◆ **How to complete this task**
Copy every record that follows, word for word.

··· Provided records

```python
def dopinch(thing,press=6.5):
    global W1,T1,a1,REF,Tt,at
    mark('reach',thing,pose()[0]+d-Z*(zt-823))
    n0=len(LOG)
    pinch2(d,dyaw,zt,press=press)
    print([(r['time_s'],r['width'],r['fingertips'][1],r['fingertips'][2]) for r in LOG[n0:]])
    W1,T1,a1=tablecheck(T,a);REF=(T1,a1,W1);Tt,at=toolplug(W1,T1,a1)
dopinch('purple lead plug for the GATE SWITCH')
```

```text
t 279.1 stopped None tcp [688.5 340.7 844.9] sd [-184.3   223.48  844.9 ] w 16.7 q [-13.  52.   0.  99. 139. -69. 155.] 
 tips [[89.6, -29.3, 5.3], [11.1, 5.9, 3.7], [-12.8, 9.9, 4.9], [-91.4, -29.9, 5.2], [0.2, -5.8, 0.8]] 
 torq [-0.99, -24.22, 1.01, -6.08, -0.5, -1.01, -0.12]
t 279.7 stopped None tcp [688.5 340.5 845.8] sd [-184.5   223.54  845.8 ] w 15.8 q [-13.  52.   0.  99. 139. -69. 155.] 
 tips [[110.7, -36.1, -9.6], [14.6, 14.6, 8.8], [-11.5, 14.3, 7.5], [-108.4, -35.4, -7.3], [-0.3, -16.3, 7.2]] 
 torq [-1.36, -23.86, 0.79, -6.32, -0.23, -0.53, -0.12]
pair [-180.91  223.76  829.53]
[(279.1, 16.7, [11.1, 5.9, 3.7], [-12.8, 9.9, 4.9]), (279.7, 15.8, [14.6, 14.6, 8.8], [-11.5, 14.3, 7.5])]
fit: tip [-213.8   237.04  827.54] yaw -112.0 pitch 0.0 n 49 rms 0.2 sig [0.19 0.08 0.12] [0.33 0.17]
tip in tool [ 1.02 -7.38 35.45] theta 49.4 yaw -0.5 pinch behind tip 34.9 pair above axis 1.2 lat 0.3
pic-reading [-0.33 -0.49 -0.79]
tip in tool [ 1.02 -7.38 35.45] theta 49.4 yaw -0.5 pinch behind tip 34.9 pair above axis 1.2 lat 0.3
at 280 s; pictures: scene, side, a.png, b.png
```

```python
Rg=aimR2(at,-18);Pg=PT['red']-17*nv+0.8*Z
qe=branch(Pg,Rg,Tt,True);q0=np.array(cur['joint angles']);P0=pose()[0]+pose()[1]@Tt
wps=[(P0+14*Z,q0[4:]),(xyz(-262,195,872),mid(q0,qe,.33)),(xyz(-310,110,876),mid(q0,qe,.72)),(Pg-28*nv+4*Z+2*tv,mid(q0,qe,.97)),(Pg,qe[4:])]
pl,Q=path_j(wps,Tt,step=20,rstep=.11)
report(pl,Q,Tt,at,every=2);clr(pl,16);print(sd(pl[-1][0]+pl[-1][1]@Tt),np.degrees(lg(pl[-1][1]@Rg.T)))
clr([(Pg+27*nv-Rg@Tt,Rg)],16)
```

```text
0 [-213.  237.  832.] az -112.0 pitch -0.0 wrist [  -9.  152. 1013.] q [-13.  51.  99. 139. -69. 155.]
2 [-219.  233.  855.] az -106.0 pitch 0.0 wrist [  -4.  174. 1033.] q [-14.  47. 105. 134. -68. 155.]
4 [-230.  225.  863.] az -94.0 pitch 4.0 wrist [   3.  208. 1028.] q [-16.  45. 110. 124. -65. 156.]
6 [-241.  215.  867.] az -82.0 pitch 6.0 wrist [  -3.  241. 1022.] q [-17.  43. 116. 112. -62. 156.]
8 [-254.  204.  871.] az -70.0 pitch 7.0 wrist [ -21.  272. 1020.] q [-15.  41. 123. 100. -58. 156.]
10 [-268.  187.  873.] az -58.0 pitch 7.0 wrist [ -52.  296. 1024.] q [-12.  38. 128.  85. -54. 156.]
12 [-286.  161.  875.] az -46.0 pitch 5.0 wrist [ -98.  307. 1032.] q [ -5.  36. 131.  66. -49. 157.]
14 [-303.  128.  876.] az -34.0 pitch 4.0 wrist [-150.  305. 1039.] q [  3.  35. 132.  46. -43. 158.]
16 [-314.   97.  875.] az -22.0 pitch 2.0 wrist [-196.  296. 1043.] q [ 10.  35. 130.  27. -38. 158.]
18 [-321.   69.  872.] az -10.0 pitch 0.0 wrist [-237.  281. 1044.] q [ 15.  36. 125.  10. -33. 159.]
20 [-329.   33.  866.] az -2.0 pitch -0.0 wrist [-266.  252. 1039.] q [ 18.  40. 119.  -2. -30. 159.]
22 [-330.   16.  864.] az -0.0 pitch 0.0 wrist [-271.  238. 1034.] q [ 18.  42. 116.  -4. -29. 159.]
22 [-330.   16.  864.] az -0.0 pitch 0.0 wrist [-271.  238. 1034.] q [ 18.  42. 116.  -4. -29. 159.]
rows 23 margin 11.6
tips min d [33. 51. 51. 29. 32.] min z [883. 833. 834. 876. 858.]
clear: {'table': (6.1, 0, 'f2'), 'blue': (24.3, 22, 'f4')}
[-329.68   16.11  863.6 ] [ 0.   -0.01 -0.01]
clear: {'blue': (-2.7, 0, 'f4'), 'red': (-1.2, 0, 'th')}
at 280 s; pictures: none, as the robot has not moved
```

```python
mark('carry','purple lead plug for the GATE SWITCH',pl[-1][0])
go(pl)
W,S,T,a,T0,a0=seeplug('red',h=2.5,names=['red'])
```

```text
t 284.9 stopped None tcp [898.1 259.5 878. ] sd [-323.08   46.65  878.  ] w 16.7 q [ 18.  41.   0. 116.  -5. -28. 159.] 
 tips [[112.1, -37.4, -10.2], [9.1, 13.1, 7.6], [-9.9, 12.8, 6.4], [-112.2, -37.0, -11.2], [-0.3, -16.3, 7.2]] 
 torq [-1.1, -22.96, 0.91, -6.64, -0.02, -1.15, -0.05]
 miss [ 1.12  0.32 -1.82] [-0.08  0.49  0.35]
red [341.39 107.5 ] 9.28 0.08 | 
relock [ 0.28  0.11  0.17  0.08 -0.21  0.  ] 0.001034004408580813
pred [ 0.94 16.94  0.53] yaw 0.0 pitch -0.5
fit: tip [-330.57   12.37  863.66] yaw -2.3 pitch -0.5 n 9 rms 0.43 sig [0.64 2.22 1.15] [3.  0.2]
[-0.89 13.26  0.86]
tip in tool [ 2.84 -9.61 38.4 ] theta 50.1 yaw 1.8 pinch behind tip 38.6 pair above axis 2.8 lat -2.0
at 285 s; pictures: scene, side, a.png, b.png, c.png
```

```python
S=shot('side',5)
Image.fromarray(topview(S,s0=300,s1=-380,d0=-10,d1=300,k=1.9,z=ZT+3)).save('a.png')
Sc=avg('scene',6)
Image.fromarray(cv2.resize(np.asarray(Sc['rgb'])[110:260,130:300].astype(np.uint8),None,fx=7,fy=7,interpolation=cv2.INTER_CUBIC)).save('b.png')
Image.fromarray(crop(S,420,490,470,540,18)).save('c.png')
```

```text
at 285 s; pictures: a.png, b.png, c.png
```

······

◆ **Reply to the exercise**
```python
def dopinch(thing,press=6.5):
    global W1,T1,a1,REF,Tt,at
    mark('reach',thing,pose()[0]+d-Z*(zt-823))
    n0=len(LOG)
    pinch2(d,dyaw,zt,press=press)
    print([(r['time_s'],r['width'],r['fingertips'][1],r['fingertips'][2]) for r in LOG[n0:]])
    W1,T1,a1=tablecheck(T,a);REF=(T1,a1,W1);Tt,at=toolplug(W1,T1,a1)
dopinch('purple lead plug for the GATE SWITCH')
```

```text
t 279.1 stopped None tcp [688.5 340.7 844.9] sd [-184.3   223.48  844.9 ] w 16.7 q [-13.  52.   0.  99. 139. -69. 155.] 
 tips [[89.6, -29.3, 5.3], [11.1, 5.9, 3.7], [-12.8, 9.9, 4.9], [-91.4, -29.9, 5.2], [0.2, -5.8, 0.8]] 
 torq [-0.99, -24.22, 1.01, -6.08, -0.5, -1.01, -0.12]
t 279.7 stopped None tcp [688.5 340.5 845.8] sd [-184.5   223.54  845.8 ] w 15.8 q [-13.  52.   0.  99. 139. -69. 155.] 
 tips [[110.7, -36.1, -9.6], [14.6, 14.6, 8.8], [-11.5, 14.3, 7.5], [-108.4, -35.4, -7.3], [-0.3, -16.3, 7.2]] 
 torq [-1.36, -23.86, 0.79, -6.32, -0.23, -0.53, -0.12]
pair [-180.91  223.76  829.53]
[(279.1, 16.7, [11.1, 5.9, 3.7], [-12.8, 9.9, 4.9]), (279.7, 15.8, [14.6, 14.6, 8.8], [-11.5, 14.3, 7.5])]
fit: tip [-213.8   237.04  827.54] yaw -112.0 pitch 0.0 n 49 rms 0.2 sig [0.19 0.08 0.12] [0.33 0.17]
tip in tool [ 1.02 -7.38 35.45] theta 49.4 yaw -0.5 pinch behind tip 34.9 pair above axis 1.2 lat 0.3
pic-reading [-0.33 -0.49 -0.79]
tip in tool [ 1.02 -7.38 35.45] theta 49.4 yaw -0.5 pinch behind tip 34.9 pair above axis 1.2 lat 0.3
at 280 s; pictures: scene, side, a.png, b.png
```

```python
Rg=aimR2(at,-18);Pg=PT['red']-17*nv+0.8*Z
qe=branch(Pg,Rg,Tt,True);q0=np.array(cur['joint angles']);P0=pose()[0]+pose()[1]@Tt
wps=[(P0+14*Z,q0[4:]),(xyz(-262,195,872),mid(q0,qe,.33)),(xyz(-310,110,876),mid(q0,qe,.72)),(Pg-28*nv+4*Z+2*tv,mid(q0,qe,.97)),(Pg,qe[4:])]
pl,Q=path_j(wps,Tt,step=20,rstep=.11)
report(pl,Q,Tt,at,every=2);clr(pl,16);print(sd(pl[-1][0]+pl[-1][1]@Tt),np.degrees(lg(pl[-1][1]@Rg.T)))
clr([(Pg+27*nv-Rg@Tt,Rg)],16)
```

```text
0 [-213.  237.  832.] az -112.0 pitch -0.0 wrist [  -9.  152. 1013.] q [-13.  51.  99. 139. -69. 155.]
2 [-219.  233.  855.] az -106.0 pitch 0.0 wrist [  -4.  174. 1033.] q [-14.  47. 105. 134. -68. 155.]
4 [-230.  225.  863.] az -94.0 pitch 4.0 wrist [   3.  208. 1028.] q [-16.  45. 110. 124. -65. 156.]
6 [-241.  215.  867.] az -82.0 pitch 6.0 wrist [  -3.  241. 1022.] q [-17.  43. 116. 112. -62. 156.]
8 [-254.  204.  871.] az -70.0 pitch 7.0 wrist [ -21.  272. 1020.] q [-15.  41. 123. 100. -58. 156.]
10 [-268.  187.  873.] az -58.0 pitch 7.0 wrist [ -52.  296. 1024.] q [-12.  38. 128.  85. -54. 156.]
12 [-286.  161.  875.] az -46.0 pitch 5.0 wrist [ -98.  307. 1032.] q [ -5.  36. 131.  66. -49. 157.]
14 [-303.  128.  876.] az -34.0 pitch 4.0 wrist [-150.  305. 1039.] q [  3.  35. 132.  46. -43. 158.]
16 [-314.   97.  875.] az -22.0 pitch 2.0 wrist [-196.  296. 1043.] q [ 10.  35. 130.  27. -38. 158.]
18 [-321.   69.  872.] az -10.0 pitch 0.0 wrist [-237.  281. 1044.] q [ 15.  36. 125.  10. -33. 159.]
20 [-329.   33.  866.] az -2.0 pitch -0.0 wrist [-266.  252. 1039.] q [ 18.  40. 119.  -2. -30. 159.]
22 [-330.   16.  864.] az -0.0 pitch 0.0 wrist [-271.  238. 1034.] q [ 18.  42. 116.  -4. -29. 159.]
22 [-330.   16.  864.] az -0.0 pitch 0.0 wrist [-271.  238. 1034.] q [ 18.  42. 116.  -4. -29. 159.]
rows 23 margin 11.6
tips min d [33. 51. 51. 29. 32.] min z [883. 833. 834. 876. 858.]
clear: {'table': (6.1, 0, 'f2'), 'blue': (24.3, 22, 'f4')}
[-329.68   16.11  863.6 ] [ 0.   -0.01 -0.01]
clear: {'blue': (-2.7, 0, 'f4'), 'red': (-1.2, 0, 'th')}
at 280 s; pictures: none, as the robot has not moved
```

```python
mark('carry','purple lead plug for the GATE SWITCH',pl[-1][0])
go(pl)
W,S,T,a,T0,a0=seeplug('red',h=2.5,names=['red'])
```

```text
t 284.9 stopped None tcp [898.1 259.5 878. ] sd [-323.08   46.65  878.  ] w 16.7 q [ 18.  41.   0. 116.  -5. -28. 159.] 
 tips [[112.1, -37.4, -10.2], [9.1, 13.1, 7.6], [-9.9, 12.8, 6.4], [-112.2, -37.0, -11.2], [-0.3, -16.3, 7.2]] 
 torq [-1.1, -22.96, 0.91, -6.64, -0.02, -1.15, -0.05]
 miss [ 1.12  0.32 -1.82] [-0.08  0.49  0.35]
red [341.39 107.5 ] 9.28 0.08 | 
relock [ 0.28  0.11  0.17  0.08 -0.21  0.  ] 0.001034004408580813
pred [ 0.94 16.94  0.53] yaw 0.0 pitch -0.5
fit: tip [-330.57   12.37  863.66] yaw -2.3 pitch -0.5 n 9 rms 0.43 sig [0.64 2.22 1.15] [3.  0.2]
[-0.89 13.26  0.86]
tip in tool [ 2.84 -9.61 38.4 ] theta 50.1 yaw 1.8 pinch behind tip 38.6 pair above axis 2.8 lat -2.0
at 285 s; pictures: scene, side, a.png, b.png, c.png
```

```python
S=shot('side',5)
Image.fromarray(topview(S,s0=300,s1=-380,d0=-10,d1=300,k=1.9,z=ZT+3)).save('a.png')
Sc=avg('scene',6)
Image.fromarray(cv2.resize(np.asarray(Sc['rgb'])[110:260,130:300].astype(np.uint8),None,fx=7,fy=7,interpolation=cv2.INTER_CUBIC)).save('b.png')
Image.fromarray(crop(S,420,490,470,540,18)).save('c.png')
```

```text
at 285 s; pictures: a.png, b.png, c.png
```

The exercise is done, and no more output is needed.